La recomposition politique

Or la gauche, en France, en raison de son échec au pouvoir et de son discrédit moral, peut-être aussi parce qu'au moins une partie de la gauche apparaît encore liée, dans l'inconscient collectif, idéologiquement et moralement, aux régimes d'oppression qui se sont effondrés à l'est de notre continent, suscite une violente répulsion chez une fraction importante de l'électorat. S'il en fallait une preuve supplémentaire, on pourrait rappeler que ceux qui, venant du centre ou même de la droite, ont, à un moment ou à un autre, au cours de ces dernières années, rejoint la gauche, ne semblant guère avoir entraîné derrière eux de forts bataillons d'électeurs. Les ralliements individuels n'ont jamais déplacé d'un pouce les frontières entre la majorité et l'opposition.

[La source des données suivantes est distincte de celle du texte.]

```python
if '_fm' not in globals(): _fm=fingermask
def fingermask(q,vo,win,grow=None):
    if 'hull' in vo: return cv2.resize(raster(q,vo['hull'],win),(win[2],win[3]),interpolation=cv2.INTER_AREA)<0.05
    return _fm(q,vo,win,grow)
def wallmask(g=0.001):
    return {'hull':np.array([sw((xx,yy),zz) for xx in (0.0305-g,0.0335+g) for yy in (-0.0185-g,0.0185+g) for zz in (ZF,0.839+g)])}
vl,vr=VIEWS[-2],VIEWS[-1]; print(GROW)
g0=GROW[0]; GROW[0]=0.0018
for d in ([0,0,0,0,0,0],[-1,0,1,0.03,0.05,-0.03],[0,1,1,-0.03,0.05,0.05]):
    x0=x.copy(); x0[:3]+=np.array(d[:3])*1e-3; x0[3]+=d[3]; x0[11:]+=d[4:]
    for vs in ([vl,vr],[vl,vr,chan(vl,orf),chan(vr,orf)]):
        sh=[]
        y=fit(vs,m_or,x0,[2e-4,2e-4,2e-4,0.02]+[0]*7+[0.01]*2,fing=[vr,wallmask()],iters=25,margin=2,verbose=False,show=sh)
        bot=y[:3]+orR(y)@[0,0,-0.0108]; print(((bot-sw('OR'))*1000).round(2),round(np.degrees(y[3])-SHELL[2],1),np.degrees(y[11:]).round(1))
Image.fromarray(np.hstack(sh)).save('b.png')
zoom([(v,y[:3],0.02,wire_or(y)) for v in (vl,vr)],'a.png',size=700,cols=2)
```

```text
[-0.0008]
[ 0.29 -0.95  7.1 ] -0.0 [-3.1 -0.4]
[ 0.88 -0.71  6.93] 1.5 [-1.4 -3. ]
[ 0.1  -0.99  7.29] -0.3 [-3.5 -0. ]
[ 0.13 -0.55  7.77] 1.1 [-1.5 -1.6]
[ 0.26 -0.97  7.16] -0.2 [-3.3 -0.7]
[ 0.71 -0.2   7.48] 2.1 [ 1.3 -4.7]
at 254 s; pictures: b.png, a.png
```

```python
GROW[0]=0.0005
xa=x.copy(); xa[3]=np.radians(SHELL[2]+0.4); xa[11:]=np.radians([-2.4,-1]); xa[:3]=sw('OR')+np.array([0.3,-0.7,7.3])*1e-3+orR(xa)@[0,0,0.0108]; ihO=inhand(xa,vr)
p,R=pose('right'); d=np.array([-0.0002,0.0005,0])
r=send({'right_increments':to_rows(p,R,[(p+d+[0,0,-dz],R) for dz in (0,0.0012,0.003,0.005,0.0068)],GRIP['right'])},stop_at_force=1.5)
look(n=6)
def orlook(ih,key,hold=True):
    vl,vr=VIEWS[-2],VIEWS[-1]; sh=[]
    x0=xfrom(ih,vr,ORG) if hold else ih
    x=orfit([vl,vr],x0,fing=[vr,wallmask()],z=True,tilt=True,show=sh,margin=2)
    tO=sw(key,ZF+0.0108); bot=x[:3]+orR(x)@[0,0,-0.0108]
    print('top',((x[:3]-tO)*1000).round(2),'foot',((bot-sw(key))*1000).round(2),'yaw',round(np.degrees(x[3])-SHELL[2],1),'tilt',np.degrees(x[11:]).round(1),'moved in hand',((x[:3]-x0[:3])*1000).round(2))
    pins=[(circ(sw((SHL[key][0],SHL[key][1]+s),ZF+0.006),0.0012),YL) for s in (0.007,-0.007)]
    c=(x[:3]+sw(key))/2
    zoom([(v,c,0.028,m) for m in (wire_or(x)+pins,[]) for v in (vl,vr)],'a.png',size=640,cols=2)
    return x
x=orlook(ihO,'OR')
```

Dans l'impossibilité de s'appuyer, après un éventuel succès, sur une partie suffisante du centre, Jacques Delors aurait été prisonnier de la gauche. Lorsque, dans son propos, il a manifesté son refus d'une cohabitation avec une majorité et un gouvernement ne partageant pas ses convictions et ses orientations, sans doute pensait-il aussi à cette situation-là. Jacques Delors ne voulait pas être condamné à cohabiter avec la gauche.

La veille du jour où Jacques Delors a annoncé sa décision, le CDS avait choisi de se lancer dans une entreprise ambitieuse : bâtir un centre nouveau. Un centre dont la vocation n'est pas d'être une force d'appoint, un centre dont l'ambition d'être un jour majoritaire dans le pays.

Pari difficile, sans doute. Et pourtant n'est-il pas évident qu'aujourd'hui ceux qui refusent, d'une part, le rêve égalitariste, les tentations étatistes, l'irresponsabilité dans le domaine économique d'une partie de la gauche et, d'autre part, le libéralisme à visage inhumain, l'autoritarisme et le nationalisme agressif d'une partie de la droite, ne sont pas loin de constituer, même si beaucoup d'entre eux l'ignorent, la majorité des Français ? S'ils étaient réunis dans un seul parti, celui-ci pourrait être le premier parti de France. Comme l'a dit François Bayrou, nouveau président du CDS, des responsables politiques comme Raymond Barre et Simone Veil, Edouard Balladur et Charles Million, Valéry Giscard d'Estaing et François Léotard, sans oublier, bien sûr, Jacques Delors, pourraient s'y sentir à l'aise.

La recomposition politique si souvent annoncée, depuis si longtemps espérée par certains, ce ne peut être le ralliement du centre ou d'une partie du centre, à la gauche. Elle ne peut être réalisée que par le rassemblement, au centre, de tous ceux qui partagent les mêmes valeurs, celles de la démocratie chrétienne et de l'humanisme laïque, la même volonté de faire de la société française une société plus solidaire et plus décentralisée, la même conviction que le bien-être des Français et l'avenir de la France sont de plus en plus liés aux progrès de la construction européenne.

Un jour viendra, peut-être plus proche qu'on ne le croit, où ce rassemblement sera possible, où le rêve de Jacques Delors, impossible à réaliser dans le contexte où il était enfermé, s'accomplira.